Investigations, yes. Theater, no. 

Economics for English Majors: Low-Hanging Fruit

Didn’t we all hear that brick-and-mortar shops—and malls!—were finished, and that the magical economics of Very High Tech—input: intelligence; output: money—was the irresistible wave of the future? 

Here is a related question: How was the long tech boom like the industrialization of the Soviet Union? 

As they discovered in Eden, it is easy to get seduced by the low-hanging fruit. 

In the first half of the 20th century, capitalism’s reputation was at a low point—even before the Great Depression. Most of the important intellectual trends pointed toward central planning and managerial progressivism: Figures such as Thomas Edison had brought science out of the laboratory and into the public square, where it enjoyed enormous prestige, and many of the big scientific and engineering projects of the late 19th and early 20th-century, notably the setting up of electrical grids, relied on centralized planning and were undertaken in a way that assumed more general political regimentation of economic and material life.

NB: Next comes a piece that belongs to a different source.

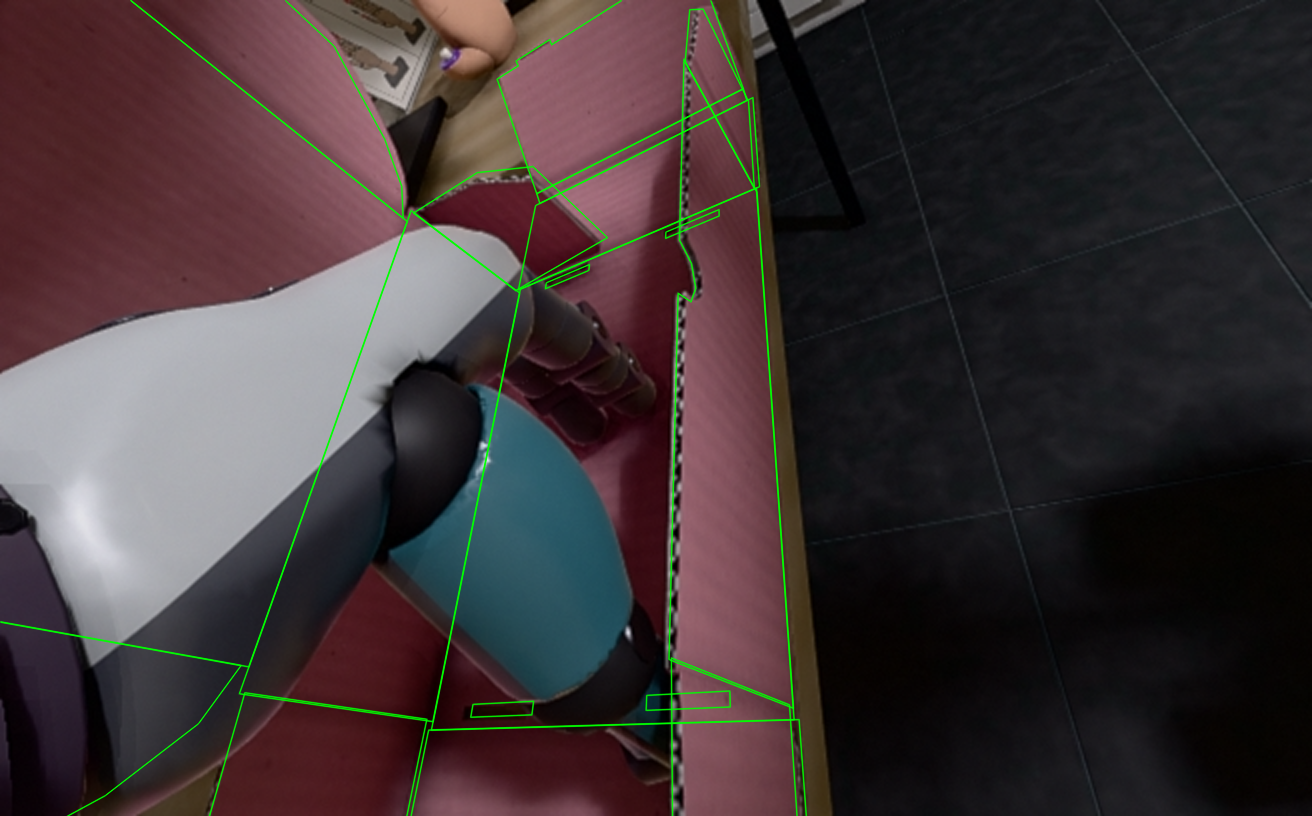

What used to be known as “Taylorism” or “scientific management” proceeded from the assumption that the same principles that led to verifiable and replicable outcomes in the scientific laboratory could be used to manage business enterprises, political agencies, and society as a whole. For the educated and the powerful of the time, these ideas may have implied radical departures from the American liberal tradition, but they also seemed to be based on a new set of self-evident truths. 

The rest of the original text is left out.